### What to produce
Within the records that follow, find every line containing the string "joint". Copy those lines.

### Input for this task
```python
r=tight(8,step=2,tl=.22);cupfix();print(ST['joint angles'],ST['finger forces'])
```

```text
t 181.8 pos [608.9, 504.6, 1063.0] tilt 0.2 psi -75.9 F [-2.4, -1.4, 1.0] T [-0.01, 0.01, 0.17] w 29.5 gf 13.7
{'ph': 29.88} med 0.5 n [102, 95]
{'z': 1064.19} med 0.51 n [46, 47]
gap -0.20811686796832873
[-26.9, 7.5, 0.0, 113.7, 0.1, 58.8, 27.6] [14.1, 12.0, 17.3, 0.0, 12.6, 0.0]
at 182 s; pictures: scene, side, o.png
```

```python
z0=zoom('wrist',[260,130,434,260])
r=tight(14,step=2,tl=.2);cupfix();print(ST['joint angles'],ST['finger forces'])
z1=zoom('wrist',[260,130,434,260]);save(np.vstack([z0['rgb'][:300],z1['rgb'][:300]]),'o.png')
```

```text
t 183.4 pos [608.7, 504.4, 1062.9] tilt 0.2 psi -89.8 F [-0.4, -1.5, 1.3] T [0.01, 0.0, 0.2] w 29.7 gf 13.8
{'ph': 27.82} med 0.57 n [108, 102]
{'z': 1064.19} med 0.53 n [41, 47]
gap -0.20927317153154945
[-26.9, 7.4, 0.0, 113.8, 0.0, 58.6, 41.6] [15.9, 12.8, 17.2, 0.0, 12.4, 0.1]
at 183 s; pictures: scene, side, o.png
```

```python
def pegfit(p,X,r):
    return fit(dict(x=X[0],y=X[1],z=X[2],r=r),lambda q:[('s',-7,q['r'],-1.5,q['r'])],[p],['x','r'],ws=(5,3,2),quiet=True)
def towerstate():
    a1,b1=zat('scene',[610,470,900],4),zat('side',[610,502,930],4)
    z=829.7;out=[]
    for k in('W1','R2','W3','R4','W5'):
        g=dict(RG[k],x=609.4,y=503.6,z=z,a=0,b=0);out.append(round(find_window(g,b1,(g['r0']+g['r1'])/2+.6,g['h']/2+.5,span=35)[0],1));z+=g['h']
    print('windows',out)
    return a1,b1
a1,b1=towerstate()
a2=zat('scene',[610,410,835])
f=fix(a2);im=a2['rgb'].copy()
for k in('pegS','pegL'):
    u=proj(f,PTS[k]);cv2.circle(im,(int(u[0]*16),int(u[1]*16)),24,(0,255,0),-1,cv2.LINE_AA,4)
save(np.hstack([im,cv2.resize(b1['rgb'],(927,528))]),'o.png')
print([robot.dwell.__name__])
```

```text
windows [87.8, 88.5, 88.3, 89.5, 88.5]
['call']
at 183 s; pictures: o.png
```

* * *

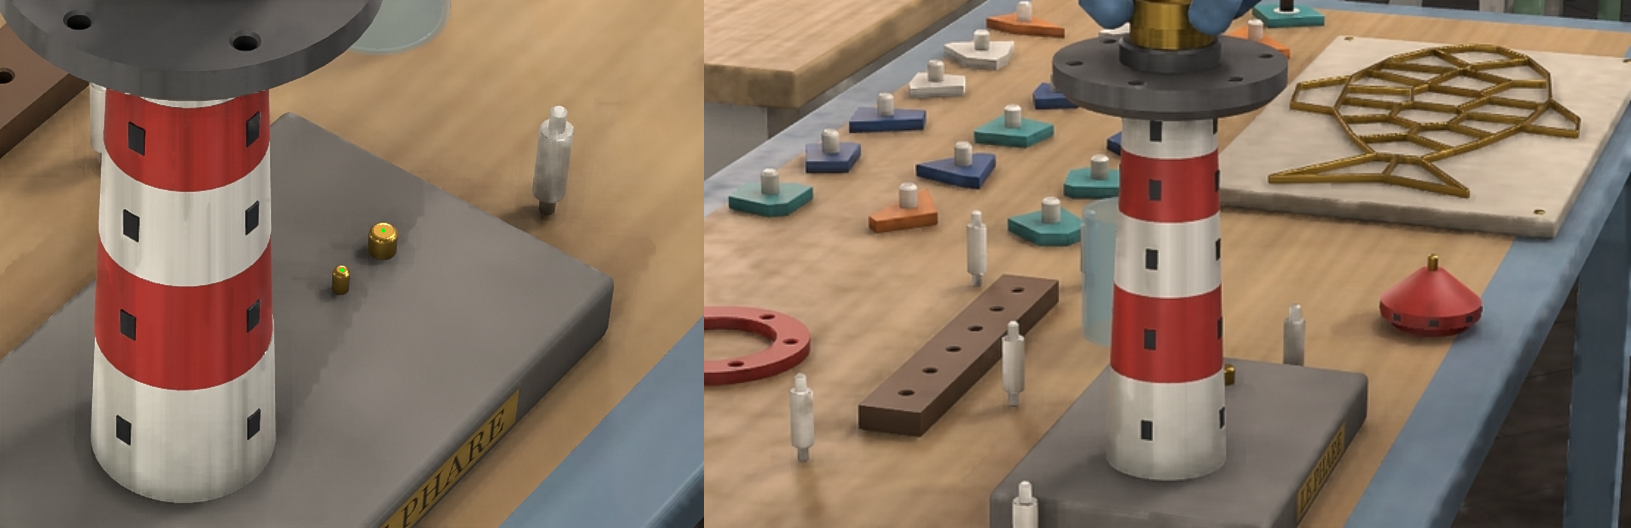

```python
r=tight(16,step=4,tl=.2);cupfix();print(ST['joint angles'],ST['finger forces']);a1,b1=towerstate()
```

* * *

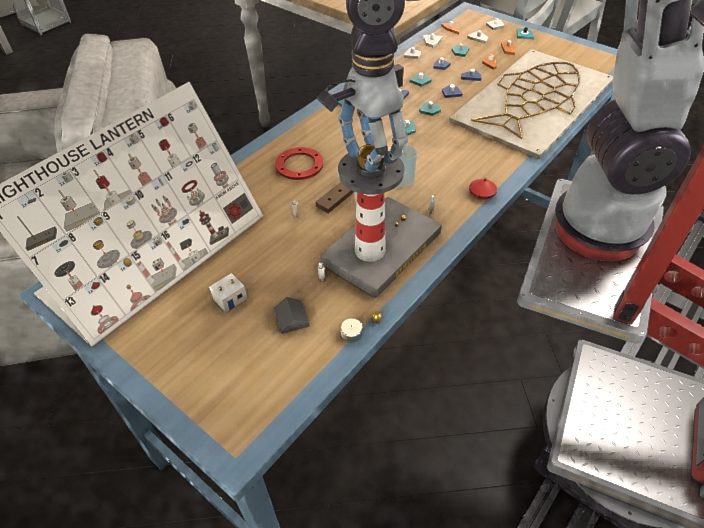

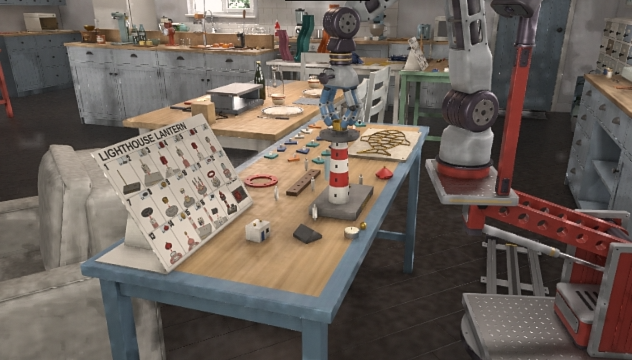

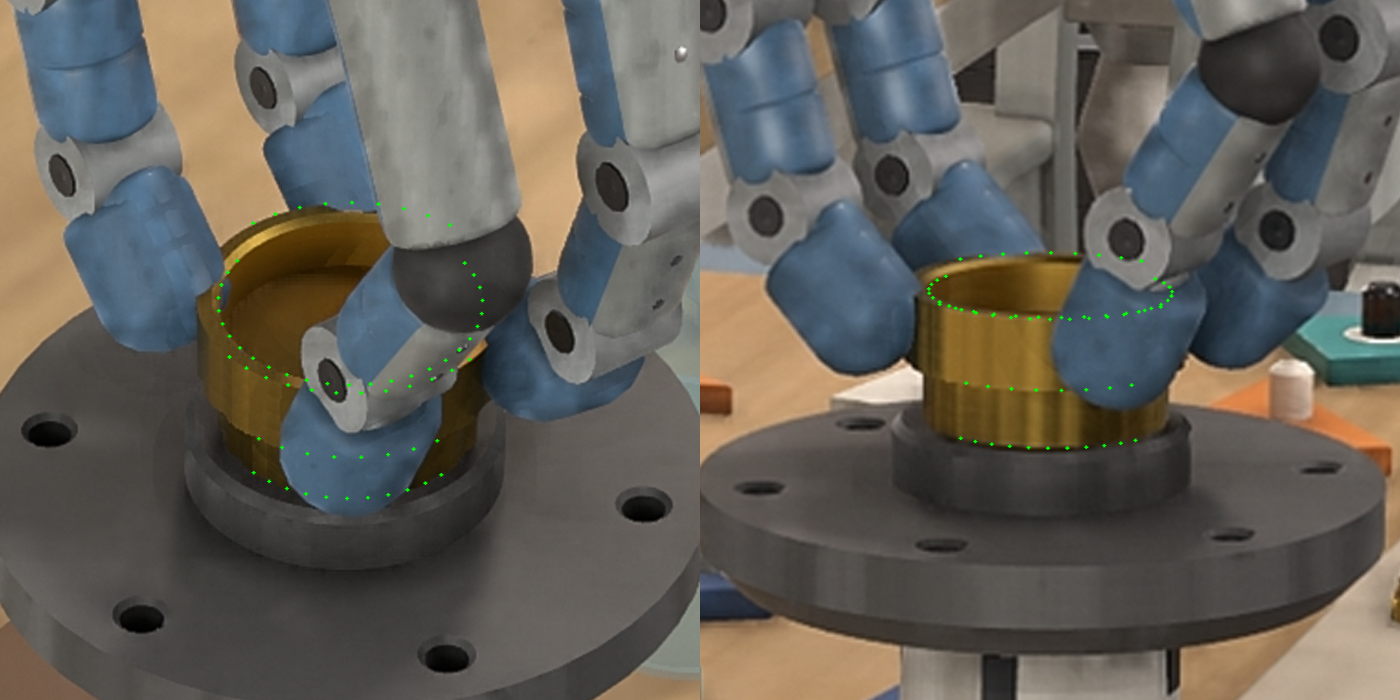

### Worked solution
r=tight(8,step=2,tl=.22);cupfix();print(ST['joint angles'],ST['finger forces'])
r=tight(14,step=2,tl=.2);cupfix();print(ST['joint angles'],ST['finger forces'])
r=tight(16,step=4,tl=.2);cupfix();print(ST['joint angles'],ST['finger forces']);a1,b1=towerstate()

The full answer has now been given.